By the way, didn't I just contradict myself? I said at the top of this post we demand evidence before we believe. Aren't Bible contradictions evidence against the Bible (and therefore God)? And didn't I just say we assume them away? And doesn't that mean we reinterpret the Bible to paper over contradictions? Which we then claim somehow proves God?

If we're not careful, then yes. If we really want to, we can explain almost anything away. There's a whole blog out there devoted to the ways we fool ourselves.

On the other hand, apparent contradictions are a fact of life in general. If I tell a story twice, details will probably differ. Some overly-literal people will ask me which time I was lying. (No, really, that's happened to me. I've come to the conclusion that the wisest course is just to avoid people like that once they've outed themselves.)

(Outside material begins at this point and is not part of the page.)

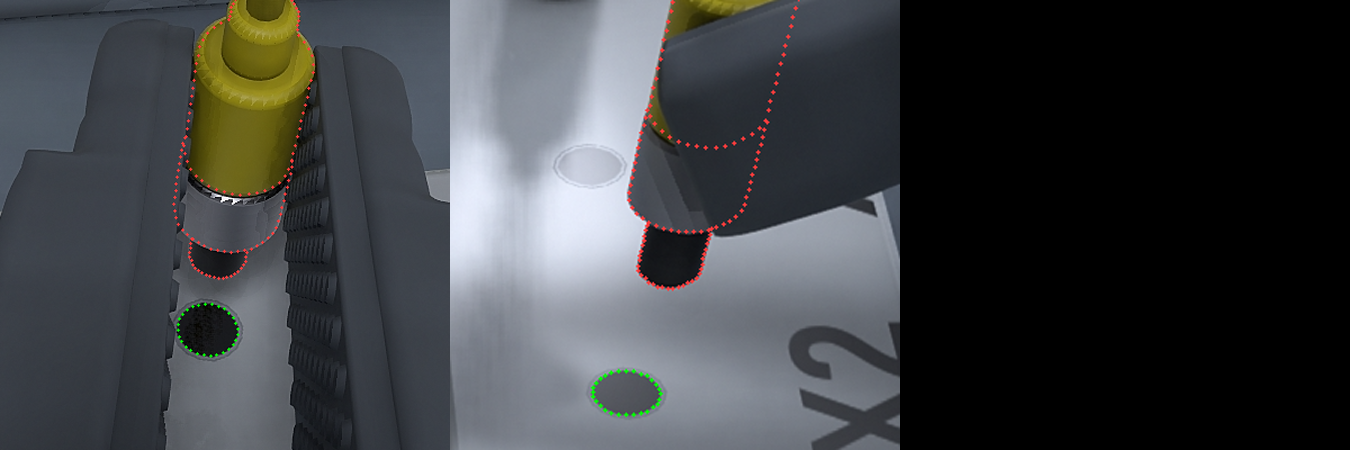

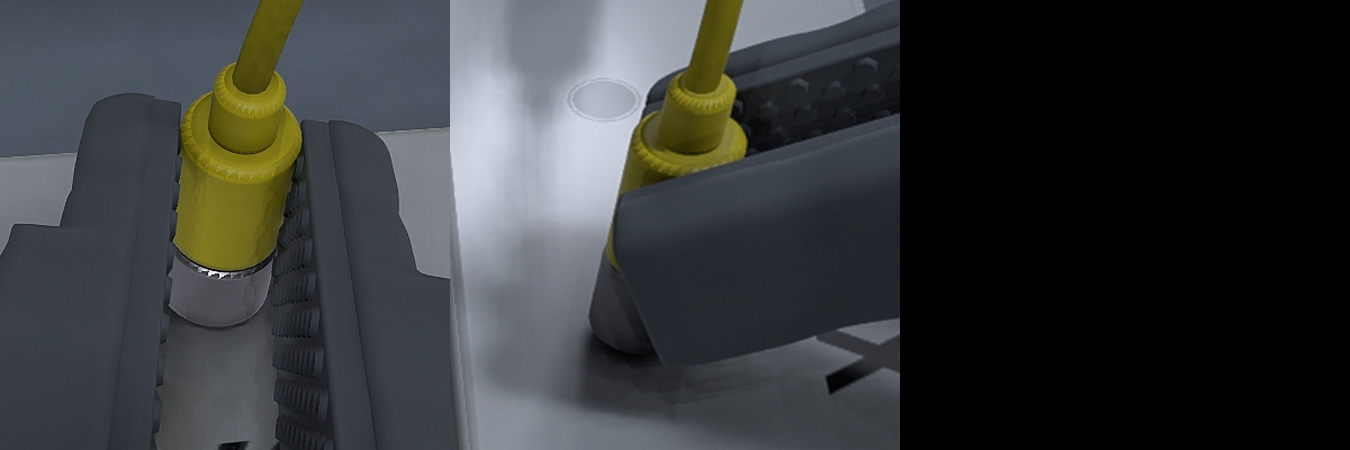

This is standard stuff for historians (as I understand it; I'm not one). When we read copies of copies, of translations of translations, of stories that may be preceded by long oral traditions, how do we sift fact from fiction, or truth from error? There are ways, but it's not easy.

It's also standard stuff for ethicists (as I understand it; I'm not one). Isn't it a contradiction for "pro-lifers" to be pro-death-penalty? Yes, if you oppose all killing (including the unborn). No, if you believe that certain crimes forfeit the right to life. Isn't it a contradiction for a pacifist to eat meat? Yes, if you oppose any violence against any creature. No, if you distinguish humans from animals. Isn't it a contradiction to say, "Thou shalt not kill," and then command people to go to war? Yes, it certainly sounds like it. But no, if you read it as, "Thou shalt not murder," and you believe warfare isn't murder.

So there's no way around "comparing scripture with scripture," and it's a delicate business to resolve seeming contradictions while remaining open to the possibility that there are genuine contradictions there. I think closing our eyes to this possibility is a common way to lapse into fundamentalism.